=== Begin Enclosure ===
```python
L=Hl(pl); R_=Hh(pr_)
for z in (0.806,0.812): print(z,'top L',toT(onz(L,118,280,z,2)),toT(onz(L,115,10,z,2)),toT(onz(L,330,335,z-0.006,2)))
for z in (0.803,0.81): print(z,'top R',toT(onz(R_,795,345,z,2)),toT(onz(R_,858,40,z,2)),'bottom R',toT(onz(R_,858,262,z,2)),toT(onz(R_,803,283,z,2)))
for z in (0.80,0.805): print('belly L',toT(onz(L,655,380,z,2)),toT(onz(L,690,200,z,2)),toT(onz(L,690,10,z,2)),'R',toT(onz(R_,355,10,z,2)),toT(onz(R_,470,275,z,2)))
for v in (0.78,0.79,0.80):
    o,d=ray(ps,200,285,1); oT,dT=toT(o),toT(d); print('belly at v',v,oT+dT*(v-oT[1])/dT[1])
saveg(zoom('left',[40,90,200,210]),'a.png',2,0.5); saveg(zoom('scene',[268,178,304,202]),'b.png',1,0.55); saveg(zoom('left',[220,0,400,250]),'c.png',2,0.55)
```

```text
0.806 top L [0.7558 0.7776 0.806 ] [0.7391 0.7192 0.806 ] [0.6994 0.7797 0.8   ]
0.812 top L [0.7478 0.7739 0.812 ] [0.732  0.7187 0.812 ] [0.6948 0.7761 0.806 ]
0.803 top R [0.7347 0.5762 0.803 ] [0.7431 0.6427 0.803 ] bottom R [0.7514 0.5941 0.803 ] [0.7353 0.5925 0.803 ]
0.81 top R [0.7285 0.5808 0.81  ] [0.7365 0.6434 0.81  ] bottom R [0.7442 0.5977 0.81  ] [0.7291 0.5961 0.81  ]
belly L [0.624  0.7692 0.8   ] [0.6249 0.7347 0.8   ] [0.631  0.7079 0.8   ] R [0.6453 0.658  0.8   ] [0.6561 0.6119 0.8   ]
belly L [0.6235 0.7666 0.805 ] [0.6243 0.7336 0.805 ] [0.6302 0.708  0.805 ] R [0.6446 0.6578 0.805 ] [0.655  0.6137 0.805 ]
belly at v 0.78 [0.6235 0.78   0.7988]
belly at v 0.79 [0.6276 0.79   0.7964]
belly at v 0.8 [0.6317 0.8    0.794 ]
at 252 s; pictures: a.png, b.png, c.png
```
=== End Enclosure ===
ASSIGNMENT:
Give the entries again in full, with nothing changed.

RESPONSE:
```python
L=Hl(pl); R_=Hh(pr_)
for z in (0.806,0.812): print(z,'top L',toT(onz(L,118,280,z,2)),toT(onz(L,115,10,z,2)),toT(onz(L,330,335,z-0.006,2)))
for z in (0.803,0.81): print(z,'top R',toT(onz(R_,795,345,z,2)),toT(onz(R_,858,40,z,2)),'bottom R',toT(onz(R_,858,262,z,2)),toT(onz(R_,803,283,z,2)))
for z in (0.80,0.805): print('belly L',toT(onz(L,655,380,z,2)),toT(onz(L,690,200,z,2)),toT(onz(L,690,10,z,2)),'R',toT(onz(R_,355,10,z,2)),toT(onz(R_,470,275,z,2)))
for v in (0.78,0.79,0.80):
    o,d=ray(ps,200,285,1); oT,dT=toT(o),toT(d); print('belly at v',v,oT+dT*(v-oT[1])/dT[1])
saveg(zoom('left',[40,90,200,210]),'a.png',2,0.5); saveg(zoom('scene',[268,178,304,202]),'b.png',1,0.55); saveg(zoom('left',[220,0,400,250]),'c.png',2,0.55)
```

```text
0.806 top L [0.7558 0.7776 0.806 ] [0.7391 0.7192 0.806 ] [0.6994 0.7797 0.8   ]
0.812 top L [0.7478 0.7739 0.812 ] [0.732  0.7187 0.812 ] [0.6948 0.7761 0.806 ]
0.803 top R [0.7347 0.5762 0.803 ] [0.7431 0.6427 0.803 ] bottom R [0.7514 0.5941 0.803 ] [0.7353 0.5925 0.803 ]
0.81 top R [0.7285 0.5808 0.81  ] [0.7365 0.6434 0.81  ] bottom R [0.7442 0.5977 0.81  ] [0.7291 0.5961 0.81  ]
belly L [0.624  0.7692 0.8   ] [0.6249 0.7347 0.8   ] [0.631  0.7079 0.8   ] R [0.6453 0.658  0.8   ] [0.6561 0.6119 0.8   ]
belly L [0.6235 0.7666 0.805 ] [0.6243 0.7336 0.805 ] [0.6302 0.708  0.805 ] R [0.6446 0.6578 0.805 ] [0.655  0.6137 0.805 ]
belly at v 0.78 [0.6235 0.78   0.7988]
belly at v 0.79 [0.6276 0.79   0.7964]
belly at v 0.8 [0.6317 0.8    0.794 ]
at 252 s; pictures: a.png, b.png, c.png
```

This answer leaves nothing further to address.